I second what Cheryl said about going to classes at the gym. I love classes so much more than the weights.
You've had a lot of stuff lately, physically, emotionally, everything. Give yourself a little break :) And know that your kids aren't the only ones with elevated TV levels while the husband's deployed.
You are my HERO! I think your next goal should be to come visit me in January or February when you can't handle the winter in Utah another minute. It is decidedly warmer and sunnier here in Texas.
Congrats on the half marathon. I once ran half a block and thought that was awesome. :P
I think it's great you're doing so much. I can't imagine how hard it must be with Jonny deployed!
do not understimate hte effectiveness of the tv babysitter! a day here and there of doing nothing preserves the sanity. i think you are remarkable to manage all of this! one of these trials is hard enough. you have a pile! i've come to the conclusion that life is just a continual refiner's fire. occasionally we get a break from the shaping and molding, but for the most part, we're in it up to our eyes.
hang in there!!
I love your posts Amanda! Thank you for writing them. My favorite part was when Jonny called you at the end of your race! I've been considering a half marathon but am scared. After reading about how it made you feel it makes me want to be more serious about it.
You are so great. Thank you for sharing your life through your blog!
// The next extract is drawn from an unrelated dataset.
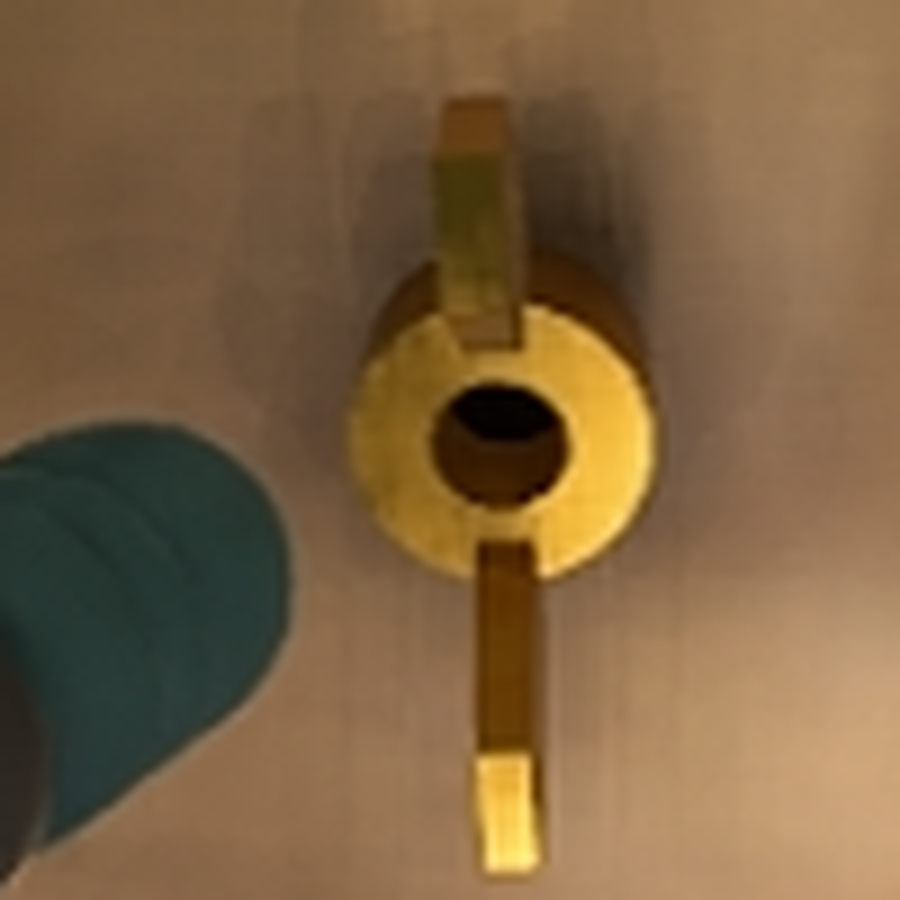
Oh, I know how you feel about asking babysitters, I get anxiety every time. I didn't want to ruin any plans they might have (as if they couldn't tell me they already have plans), and then Matt's like, what else is a 12 year old going to do on a Friday night? True. Plus, I think they like the money so I feel a little better. Now I'm addicted :)
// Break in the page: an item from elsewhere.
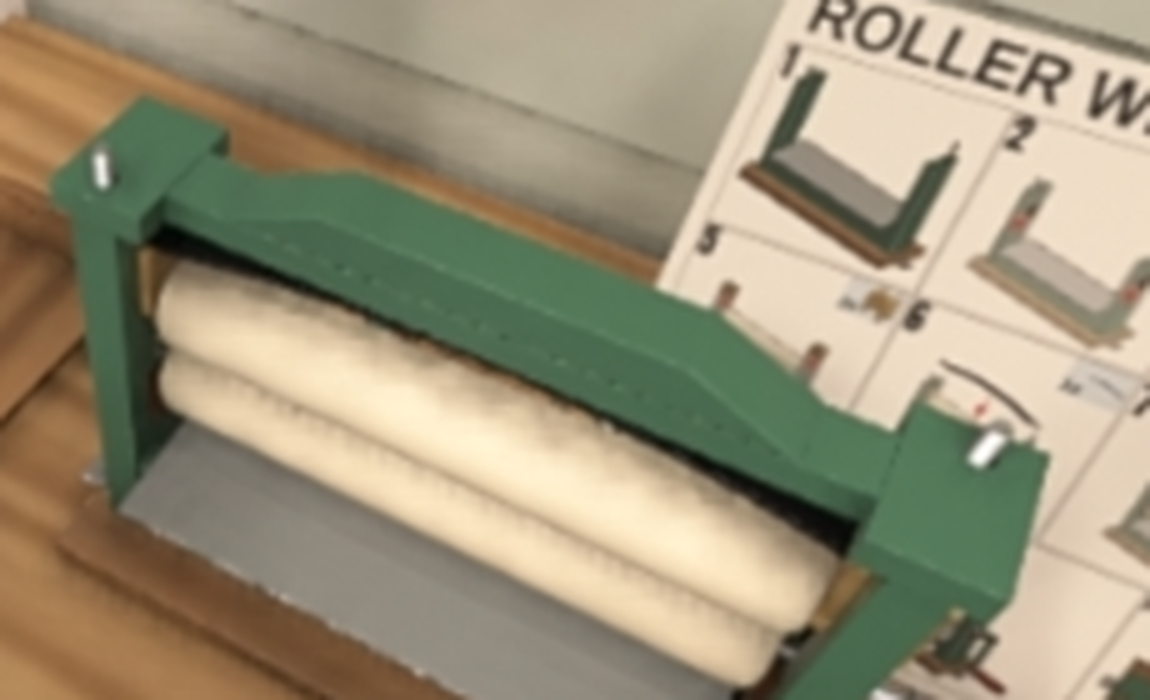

Bored to tears? Yeah right! More like tears streaming because I love you so much and am so proud of you. You are amazing, Amanda! And I can't wait to see you in less than a month!!!! :)
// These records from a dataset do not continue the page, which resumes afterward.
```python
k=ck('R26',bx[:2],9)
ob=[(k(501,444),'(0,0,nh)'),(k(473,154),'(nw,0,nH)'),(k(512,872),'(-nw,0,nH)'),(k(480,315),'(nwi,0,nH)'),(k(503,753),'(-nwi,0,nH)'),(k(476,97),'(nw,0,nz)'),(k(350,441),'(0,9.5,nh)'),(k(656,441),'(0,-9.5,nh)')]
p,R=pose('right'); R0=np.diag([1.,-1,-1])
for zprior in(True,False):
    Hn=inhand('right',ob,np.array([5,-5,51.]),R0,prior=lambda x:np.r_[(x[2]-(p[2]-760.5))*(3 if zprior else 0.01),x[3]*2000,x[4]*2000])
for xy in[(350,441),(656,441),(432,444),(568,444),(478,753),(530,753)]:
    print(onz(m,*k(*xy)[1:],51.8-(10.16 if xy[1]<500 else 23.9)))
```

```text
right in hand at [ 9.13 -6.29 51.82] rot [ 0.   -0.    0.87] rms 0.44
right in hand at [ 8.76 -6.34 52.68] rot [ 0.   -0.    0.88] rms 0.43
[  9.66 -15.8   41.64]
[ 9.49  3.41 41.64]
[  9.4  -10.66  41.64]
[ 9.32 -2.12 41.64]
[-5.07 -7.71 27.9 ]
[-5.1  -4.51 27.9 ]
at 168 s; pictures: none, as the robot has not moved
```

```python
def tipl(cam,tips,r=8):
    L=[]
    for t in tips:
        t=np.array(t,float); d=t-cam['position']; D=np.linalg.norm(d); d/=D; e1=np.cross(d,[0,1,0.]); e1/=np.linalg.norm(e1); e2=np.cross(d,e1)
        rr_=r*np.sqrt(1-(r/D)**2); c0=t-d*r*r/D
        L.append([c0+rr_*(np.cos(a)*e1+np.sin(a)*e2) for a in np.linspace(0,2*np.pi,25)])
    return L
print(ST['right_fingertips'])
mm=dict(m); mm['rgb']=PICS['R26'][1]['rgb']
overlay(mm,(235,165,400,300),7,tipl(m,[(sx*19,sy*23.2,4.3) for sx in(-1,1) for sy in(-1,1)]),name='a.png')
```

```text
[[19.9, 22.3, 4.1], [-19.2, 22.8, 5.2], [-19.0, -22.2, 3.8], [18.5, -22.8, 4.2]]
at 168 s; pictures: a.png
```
Sounds like we need a night out to the pizzeria! Let me know when you want to go!
Amanda, you really are amazing. And Jonny calling you? That was pretty amazing too. You are one cute fairy!
I love you!! You were one hot fairy, and sooo skinny. I love reading your blogs, and I do get moved to tears.....from laughing!! You are an amazing woman/mother/wife. Keep up the good work!! (that you are already doing)
Hang in there! I know this is like two weeks late. I'm always behind. It's why my Christmas cards are still sitting in my shutterfly shopping card even though they were free. Oh well. I hope the time passes quickly. I can't remember how long he will be gone for this time. We have to go to Primary's on January 27th I think. Want to come up and have lunch? Colby has to have Botox and Phenol shots for his spasticity but he has to be put under for it. He gets like 20 shots all at once. Hit me up on Facebook if you want to get together. I think we'll be down one other time in January too for a DBS adjustment if that doesn't work. The neurologist hasn't scheduled that one yet so I'm not sure of the date.
you are such a woman! i can't believe you did the half marathon, maybe someday i will be as awesome as you.
i think you should move closer to where i am, and then we could commiserate together...love you!